What’s an A For?

Getting an A is easy. All you have to do is go to the rubric and follow what it says under the “80-100” section. There’s no guesswork, because the expectations are laid out for you. You’re either following them or you’re not.

In our culture, being an A student means you’re smart, you’re good at school. It means you’re intellectually gifted, great at what you do, and have a shiny path ahead of you. Your peers expect you’ll do great things. 

I was an A student for the most part of my academic journey, but I’ve got to say that there’s nothing extraordinary about being able to follow what somebody else wrote out for you. We’re simply doing what we were told to do. We’re good at following the rules.

The real part of school comes in when you get teachers who’d rather have you learn rather than follow a rubric. 

When you’re rewarded for finding out how things work on your own terms, when you’re encouraged to do as much as you can for yourself (not the rubric), you’re no longer chasing grades.

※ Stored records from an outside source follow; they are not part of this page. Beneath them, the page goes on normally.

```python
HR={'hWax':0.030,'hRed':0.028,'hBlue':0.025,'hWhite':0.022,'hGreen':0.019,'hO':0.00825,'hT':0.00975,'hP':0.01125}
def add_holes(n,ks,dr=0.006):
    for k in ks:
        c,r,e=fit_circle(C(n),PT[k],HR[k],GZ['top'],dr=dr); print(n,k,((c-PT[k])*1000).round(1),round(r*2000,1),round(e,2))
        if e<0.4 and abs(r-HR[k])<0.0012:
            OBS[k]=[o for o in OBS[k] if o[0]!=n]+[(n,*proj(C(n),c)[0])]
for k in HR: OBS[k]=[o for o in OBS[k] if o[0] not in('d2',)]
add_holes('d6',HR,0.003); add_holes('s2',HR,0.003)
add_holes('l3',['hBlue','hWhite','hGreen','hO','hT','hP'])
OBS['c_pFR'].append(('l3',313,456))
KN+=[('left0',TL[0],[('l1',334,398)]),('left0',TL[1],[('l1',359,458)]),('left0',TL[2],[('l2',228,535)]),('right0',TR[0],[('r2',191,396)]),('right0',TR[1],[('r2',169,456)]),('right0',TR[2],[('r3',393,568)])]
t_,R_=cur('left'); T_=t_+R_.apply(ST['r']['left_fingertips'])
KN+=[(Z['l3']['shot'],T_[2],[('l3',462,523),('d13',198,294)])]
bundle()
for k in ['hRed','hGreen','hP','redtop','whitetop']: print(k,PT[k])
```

They Like Me, They Like Me Not

This one is about receiving feedback.

After months of gruelling hard work, you finally decide to share it somewhere public. Most feedback was stuff you wanted to hear, and the other bits kept you up all night. And for the next 48 hours to two weeks, there was nothing else waiting on the back of your mind, because what if it was true? What if all this time and effort you put into something wasn’t made for you?

The critics (including yourself) will make you question your art. They’re the bodies of resistance whose job is to tell you, no. No you’re not made for this, you’d best go find something else to do.

Fortunately, we’re not out here trying to please the critics, because they can care less about your work and can live without it, clearly. 

Our goal is to find out who it’s for and give it to them, because they need it.

So not everybody is going to like you, not everybody is going to like your work. We can’t spend our time catering to those it wasn’t made for. 

Listen wisely.


Not only a term we use in baking and cooking, but also when building up useful habits we want to keep.

If we’re consistently on time for important meetings, we show the other person we’re respectful of their time.

If we actively devote 15 minutes a day to learn things we’re unfamiliar with, we become well versed in seeing different points of view. 

If we regularly try new technical exercises on Illustrator, we become braver and faster in our technical work. The more consistent we are, the more likely it is rooted in our behaviour, and it’s up to us to choose if this is the type of consistency we want to see.